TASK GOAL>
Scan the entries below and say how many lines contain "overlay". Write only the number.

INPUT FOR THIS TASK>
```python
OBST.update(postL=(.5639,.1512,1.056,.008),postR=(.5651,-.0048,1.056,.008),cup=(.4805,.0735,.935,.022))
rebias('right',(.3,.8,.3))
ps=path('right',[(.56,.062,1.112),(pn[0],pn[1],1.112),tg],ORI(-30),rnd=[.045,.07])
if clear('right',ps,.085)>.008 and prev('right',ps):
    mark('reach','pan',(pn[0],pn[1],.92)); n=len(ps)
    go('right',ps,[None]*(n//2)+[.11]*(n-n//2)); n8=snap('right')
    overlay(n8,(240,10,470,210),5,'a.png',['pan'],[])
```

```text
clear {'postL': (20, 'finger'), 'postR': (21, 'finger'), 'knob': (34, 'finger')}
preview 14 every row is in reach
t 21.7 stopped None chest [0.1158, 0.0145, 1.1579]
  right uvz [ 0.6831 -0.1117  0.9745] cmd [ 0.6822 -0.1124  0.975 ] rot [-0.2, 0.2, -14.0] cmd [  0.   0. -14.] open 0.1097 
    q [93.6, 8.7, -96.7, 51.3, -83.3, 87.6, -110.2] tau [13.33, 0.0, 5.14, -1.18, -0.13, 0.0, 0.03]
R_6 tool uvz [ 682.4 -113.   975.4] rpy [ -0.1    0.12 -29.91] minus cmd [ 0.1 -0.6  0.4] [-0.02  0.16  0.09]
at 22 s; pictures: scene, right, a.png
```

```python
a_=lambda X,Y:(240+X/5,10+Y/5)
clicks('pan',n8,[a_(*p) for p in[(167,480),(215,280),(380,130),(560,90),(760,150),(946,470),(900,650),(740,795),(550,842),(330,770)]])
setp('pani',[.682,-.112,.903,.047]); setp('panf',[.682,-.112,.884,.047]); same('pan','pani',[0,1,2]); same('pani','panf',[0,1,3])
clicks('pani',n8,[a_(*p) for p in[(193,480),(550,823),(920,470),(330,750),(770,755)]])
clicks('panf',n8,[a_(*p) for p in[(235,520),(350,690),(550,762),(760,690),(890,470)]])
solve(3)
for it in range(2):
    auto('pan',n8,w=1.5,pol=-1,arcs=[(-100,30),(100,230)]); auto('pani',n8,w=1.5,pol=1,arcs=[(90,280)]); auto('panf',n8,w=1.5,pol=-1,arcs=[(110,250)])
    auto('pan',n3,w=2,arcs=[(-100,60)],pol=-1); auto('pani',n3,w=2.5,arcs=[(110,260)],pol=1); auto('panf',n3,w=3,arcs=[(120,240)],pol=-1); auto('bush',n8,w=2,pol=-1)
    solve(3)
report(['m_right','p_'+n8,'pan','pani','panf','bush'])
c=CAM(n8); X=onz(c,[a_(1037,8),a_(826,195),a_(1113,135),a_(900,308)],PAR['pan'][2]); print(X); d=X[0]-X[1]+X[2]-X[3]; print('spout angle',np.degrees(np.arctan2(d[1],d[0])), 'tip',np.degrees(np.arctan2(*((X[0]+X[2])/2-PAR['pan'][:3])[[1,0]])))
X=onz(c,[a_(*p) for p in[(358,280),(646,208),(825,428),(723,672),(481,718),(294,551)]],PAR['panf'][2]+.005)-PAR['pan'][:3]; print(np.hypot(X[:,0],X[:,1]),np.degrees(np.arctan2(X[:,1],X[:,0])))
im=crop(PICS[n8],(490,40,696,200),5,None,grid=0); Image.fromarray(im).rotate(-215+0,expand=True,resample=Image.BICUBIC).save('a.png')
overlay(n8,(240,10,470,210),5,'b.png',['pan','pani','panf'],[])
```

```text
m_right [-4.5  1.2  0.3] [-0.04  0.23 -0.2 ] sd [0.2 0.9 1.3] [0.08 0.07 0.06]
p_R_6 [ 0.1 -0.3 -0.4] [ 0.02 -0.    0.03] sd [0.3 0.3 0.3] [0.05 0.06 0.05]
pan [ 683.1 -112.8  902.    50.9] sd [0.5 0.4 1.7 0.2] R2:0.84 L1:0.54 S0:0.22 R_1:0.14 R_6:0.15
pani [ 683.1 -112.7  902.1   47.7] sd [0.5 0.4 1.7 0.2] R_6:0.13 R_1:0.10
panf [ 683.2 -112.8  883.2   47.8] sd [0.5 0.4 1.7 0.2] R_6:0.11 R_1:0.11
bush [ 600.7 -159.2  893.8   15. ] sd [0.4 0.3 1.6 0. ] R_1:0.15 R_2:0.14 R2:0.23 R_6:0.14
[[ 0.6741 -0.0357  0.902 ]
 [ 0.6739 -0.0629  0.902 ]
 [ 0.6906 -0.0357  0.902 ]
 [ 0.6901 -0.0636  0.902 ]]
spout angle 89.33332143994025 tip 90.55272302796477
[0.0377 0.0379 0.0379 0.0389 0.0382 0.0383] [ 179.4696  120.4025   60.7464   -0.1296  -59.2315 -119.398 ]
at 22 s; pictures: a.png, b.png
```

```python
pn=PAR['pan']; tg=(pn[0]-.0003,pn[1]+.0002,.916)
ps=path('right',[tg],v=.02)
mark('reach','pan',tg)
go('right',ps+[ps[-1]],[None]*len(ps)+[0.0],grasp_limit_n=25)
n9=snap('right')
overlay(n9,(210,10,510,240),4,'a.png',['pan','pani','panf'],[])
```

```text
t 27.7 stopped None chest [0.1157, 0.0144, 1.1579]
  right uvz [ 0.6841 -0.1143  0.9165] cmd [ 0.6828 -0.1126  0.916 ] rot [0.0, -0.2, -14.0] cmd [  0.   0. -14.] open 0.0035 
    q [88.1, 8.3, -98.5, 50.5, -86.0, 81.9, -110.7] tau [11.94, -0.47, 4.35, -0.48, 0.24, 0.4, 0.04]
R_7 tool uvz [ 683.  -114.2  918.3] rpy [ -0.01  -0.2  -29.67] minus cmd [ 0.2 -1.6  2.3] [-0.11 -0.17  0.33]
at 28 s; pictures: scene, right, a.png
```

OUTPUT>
3